We now perfrom the simulation and use within each time interval, the kinetic theory of gasses to determine whether a collision has happened or not.

start = time.time()
undecayed = set(np.arange(r_sgp4.shape[0]))
n_collisions=0
N_tot = 0
for i in range(r_sgp4.shape[1]):
    Lcube = 10. #km
    time_grid  = 5 #days
    # If signalled from the sgp4, we remove the indices of the decayed satellites
    decayed = set(np.where(err[:,i]>0)[0])
    undecayed = undecayed - decayed
    undecayed_l = np.array([j for j in undecayed])
    # We detect all satellites couples in the same cube of Lcube km size
    pairs = cubes(r_sgp4[undecayed_l,i,:], cube_dimension = Lcube)
    #kdt = KDTree(r[undecayed_l,i,:])
    #collision = list(kdt.query_pairs(Lcube))
    #print(collision)
    for pair in pairs:
        # we get the indexes in r,v
        idx1 = undecayed_l[pair[0]]
        idx2 = undecayed_l[pair[1]]
        # we store positions and velocities from r,v
        r1 = r_sgp4[idx1,i,:]
        r2 = r_sgp4[idx2,i,:]
        v1 = v_sgp4[idx1,i,:]
        v2 = v_sgp4[idx2,i,:]
        # we get the collision radiu from debris (indexed differently hence to_satcat is used)
        radius1 = satcat[to_satcat_index[idx1]]["RADIUS"]
        radius2 = satcat[to_satcat_index[idx2]]["RADIUS"]
        # Relative velocity 
        Vrel = np.linalg.norm(v1-v2)
        # Collisional area of the couple (in km^2)
        sigma = np.pi*((radius1+radius2)/1000)**2 
        # Volume of the cube (km^3)
        U = (Lcube)**3
        # We compute the spatial densities
        # densities (from "Assessing collision algorithms for the newspace era" )
        s1 = 1./U
        s2 = 1./U
        # collision probability
        Pij = s1*s2*Vrel*sigma*U*time_grid*pk.DAY2SEC
        N_tot += Pij
        # Store
        if Pij > np.random.random():
            print(f"Collision! pair: {pair}, years: {i*5/365.25}")
            n_collisions+=1
end = time.time()
print("Time elasped: ", end - start)
print("Decayed objects: ", r.shape[0] - len(undecayed))
print("Number of collisions: ", n_collisions)
print("Expected number of collisions: ", N_tot)

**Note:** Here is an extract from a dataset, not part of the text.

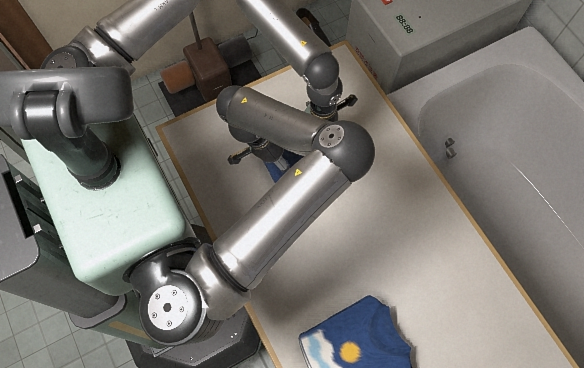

Collision! pair: (15977, 16424), years: 0.8213552361396304
Collision! pair: (15935, 16388), years: 1.273100616016427
Collision! pair: (1041, 6320), years: 1.4921286789869952
Collision! pair: (13484, 13591), years: 3.1074606433949348
Collision! pair: (13689, 13950), years: 6.365503080082136
Collision! pair: (14107, 15279), years: 10.704996577686517
Collision! pair: (3897, 15176), years: 11.567419575633128
Collision! pair: (10109, 11757), years: 12.320328542094456
Collision! pair: (12350, 13019), years: 13.566050650239562
Collision! pair: (4910, 12250), years: 14.099931553730322
Collision! pair: (13633, 14012), years: 15.824777549623546
Collision! pair: (2869, 3364), years: 16.892539356605067
Time elasped:  51.43294858932495
Decayed objects:  4992
Number of collisions:  12
Expected number of collisions:  13.336892648579166

Repeating the above code will give different results as we added noise to the initial conditions and the collision probabilities are checked rolling a dice.